Plagiobothrys tenellus

Scientific classification
- Kingdom: Plantae
- Clade: Tracheophytes
- Clade: Angiosperms
- Clade: Eudicots
- Clade: Asterids
- Order: Boraginales
- Family: Boraginaceae
- Genus: Plagiobothrys
- Species: P. tenellus
- Binomial name: Plagiobothrys tenellus (Nutt. ex Hook.) A.Gray

= Plagiobothrys tenellus =

- Genus: Plagiobothrys
- Species: tenellus
- Authority: (Nutt. ex Hook.) A.Gray

Species of flowering plant

Plagiobothrys tenellus is a species of flowering plant in the borage family known by the common names Pacific popcornflower and slender popcornflower. It is native to western North America from British Columbia to Mexico, where it is a common member of the flora in several types of habitat.

==Description==
Plagiobothrys tenellus is an annual herb producing several erect stems up to about 30 centimeters tall.
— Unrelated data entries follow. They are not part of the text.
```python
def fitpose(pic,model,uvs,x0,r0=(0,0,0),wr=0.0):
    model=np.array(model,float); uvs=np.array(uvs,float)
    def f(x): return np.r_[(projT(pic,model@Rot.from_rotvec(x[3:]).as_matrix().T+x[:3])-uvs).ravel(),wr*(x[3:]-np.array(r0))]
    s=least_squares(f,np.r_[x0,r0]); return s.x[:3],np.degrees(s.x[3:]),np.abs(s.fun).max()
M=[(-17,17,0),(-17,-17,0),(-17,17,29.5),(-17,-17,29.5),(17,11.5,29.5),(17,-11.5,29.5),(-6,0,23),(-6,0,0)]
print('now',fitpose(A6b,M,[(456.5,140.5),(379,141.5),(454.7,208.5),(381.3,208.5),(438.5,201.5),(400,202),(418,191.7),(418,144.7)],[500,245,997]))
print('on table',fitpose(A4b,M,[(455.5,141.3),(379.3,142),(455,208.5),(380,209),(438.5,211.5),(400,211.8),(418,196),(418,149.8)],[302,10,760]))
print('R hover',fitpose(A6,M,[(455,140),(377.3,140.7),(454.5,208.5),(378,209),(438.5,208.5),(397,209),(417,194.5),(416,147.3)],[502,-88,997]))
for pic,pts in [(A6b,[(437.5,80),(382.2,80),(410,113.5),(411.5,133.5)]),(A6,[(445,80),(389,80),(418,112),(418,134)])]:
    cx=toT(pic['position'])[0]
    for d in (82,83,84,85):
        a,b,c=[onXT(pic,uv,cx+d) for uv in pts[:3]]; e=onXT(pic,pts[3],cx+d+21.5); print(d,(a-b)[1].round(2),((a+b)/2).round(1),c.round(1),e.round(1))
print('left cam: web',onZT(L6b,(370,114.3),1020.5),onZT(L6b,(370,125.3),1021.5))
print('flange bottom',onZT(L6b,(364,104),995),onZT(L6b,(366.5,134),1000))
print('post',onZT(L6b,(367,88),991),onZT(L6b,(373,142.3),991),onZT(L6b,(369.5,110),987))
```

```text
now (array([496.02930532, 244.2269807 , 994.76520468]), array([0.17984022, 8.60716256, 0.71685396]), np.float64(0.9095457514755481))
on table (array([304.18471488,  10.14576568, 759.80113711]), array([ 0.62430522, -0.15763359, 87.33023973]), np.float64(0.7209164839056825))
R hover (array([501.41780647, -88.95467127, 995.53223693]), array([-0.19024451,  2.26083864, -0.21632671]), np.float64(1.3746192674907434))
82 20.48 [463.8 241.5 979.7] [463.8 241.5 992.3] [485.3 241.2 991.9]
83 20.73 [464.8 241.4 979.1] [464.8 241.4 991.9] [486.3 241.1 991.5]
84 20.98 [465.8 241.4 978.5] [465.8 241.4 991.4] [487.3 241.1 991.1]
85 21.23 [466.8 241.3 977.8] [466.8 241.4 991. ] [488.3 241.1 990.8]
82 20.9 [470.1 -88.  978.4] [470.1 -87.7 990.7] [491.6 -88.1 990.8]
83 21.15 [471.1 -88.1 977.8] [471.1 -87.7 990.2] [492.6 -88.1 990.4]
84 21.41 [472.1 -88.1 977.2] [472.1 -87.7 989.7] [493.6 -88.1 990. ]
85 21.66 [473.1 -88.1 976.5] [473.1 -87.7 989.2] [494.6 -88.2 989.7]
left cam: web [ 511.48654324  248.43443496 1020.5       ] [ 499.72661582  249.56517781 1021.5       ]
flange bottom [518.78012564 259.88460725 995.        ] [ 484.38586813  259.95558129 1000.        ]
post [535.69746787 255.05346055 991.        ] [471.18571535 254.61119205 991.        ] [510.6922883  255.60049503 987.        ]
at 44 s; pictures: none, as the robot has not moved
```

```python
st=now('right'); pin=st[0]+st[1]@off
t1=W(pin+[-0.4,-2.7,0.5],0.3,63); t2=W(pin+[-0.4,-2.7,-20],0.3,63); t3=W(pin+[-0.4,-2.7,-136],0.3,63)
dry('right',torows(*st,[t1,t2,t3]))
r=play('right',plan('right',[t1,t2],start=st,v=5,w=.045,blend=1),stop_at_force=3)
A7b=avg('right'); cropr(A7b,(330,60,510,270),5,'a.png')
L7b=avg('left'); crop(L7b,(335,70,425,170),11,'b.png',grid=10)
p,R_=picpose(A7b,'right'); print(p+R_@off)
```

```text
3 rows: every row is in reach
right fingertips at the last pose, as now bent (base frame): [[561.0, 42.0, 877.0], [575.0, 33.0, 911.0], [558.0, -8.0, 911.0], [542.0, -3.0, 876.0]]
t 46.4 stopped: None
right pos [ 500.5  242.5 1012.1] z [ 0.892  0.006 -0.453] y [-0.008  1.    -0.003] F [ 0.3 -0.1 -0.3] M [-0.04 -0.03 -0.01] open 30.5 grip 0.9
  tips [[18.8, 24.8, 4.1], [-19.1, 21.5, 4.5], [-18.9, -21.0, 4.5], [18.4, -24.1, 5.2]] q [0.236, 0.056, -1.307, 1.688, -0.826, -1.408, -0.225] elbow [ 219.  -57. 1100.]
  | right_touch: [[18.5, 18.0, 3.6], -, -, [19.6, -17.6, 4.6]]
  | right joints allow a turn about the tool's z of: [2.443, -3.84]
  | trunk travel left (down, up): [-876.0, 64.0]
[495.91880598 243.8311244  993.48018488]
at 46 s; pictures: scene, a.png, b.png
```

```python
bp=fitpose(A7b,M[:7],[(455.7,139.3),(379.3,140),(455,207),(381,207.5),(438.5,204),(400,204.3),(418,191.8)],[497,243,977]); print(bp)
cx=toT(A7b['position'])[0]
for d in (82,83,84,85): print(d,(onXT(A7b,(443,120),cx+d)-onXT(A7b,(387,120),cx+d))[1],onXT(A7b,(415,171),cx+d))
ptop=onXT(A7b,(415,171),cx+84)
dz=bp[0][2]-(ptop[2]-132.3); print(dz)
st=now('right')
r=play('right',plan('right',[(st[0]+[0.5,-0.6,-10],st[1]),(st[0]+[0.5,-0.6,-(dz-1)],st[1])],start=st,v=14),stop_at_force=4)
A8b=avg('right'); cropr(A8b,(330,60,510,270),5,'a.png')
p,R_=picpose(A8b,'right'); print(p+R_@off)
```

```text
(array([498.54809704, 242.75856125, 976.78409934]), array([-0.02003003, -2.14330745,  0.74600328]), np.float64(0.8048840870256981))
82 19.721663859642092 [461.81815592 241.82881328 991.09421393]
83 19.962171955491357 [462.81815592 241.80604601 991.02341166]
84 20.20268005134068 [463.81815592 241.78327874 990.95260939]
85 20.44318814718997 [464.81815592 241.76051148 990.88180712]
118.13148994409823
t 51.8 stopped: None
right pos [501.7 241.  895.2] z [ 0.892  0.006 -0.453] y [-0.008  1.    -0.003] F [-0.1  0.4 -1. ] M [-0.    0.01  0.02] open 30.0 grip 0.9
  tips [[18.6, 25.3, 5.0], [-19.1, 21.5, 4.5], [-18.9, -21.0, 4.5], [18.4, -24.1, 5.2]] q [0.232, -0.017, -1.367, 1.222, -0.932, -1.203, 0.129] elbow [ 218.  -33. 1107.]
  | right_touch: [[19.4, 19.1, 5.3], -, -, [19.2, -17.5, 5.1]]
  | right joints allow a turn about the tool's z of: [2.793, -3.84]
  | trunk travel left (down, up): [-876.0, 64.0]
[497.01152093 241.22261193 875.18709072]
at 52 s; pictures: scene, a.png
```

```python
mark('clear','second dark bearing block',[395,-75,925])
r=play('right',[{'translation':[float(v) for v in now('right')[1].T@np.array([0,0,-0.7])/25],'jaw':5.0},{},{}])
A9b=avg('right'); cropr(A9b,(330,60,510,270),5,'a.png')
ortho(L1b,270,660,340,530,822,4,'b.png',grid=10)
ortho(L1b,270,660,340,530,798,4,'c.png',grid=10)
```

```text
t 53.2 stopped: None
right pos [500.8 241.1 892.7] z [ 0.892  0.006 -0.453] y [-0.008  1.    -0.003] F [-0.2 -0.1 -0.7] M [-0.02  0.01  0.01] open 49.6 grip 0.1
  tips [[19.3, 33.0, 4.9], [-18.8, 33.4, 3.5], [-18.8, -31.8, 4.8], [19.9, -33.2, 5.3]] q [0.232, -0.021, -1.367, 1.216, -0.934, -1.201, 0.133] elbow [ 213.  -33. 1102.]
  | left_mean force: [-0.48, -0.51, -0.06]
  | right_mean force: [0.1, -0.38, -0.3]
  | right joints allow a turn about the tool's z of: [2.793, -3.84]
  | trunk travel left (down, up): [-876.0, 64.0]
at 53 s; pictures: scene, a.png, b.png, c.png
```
It is very hairy in texture, the hairs long and white. The leaves are located in a basal rosette around the stem and there are a few smaller ones along the stem itself. The inflorescence is a coiling branch bearing many small five-lobed white flowers. Each flower is 1 to 3 millimeters wide. The fruit is a tiny cross-shaped nutlet covered in bumps and grooves.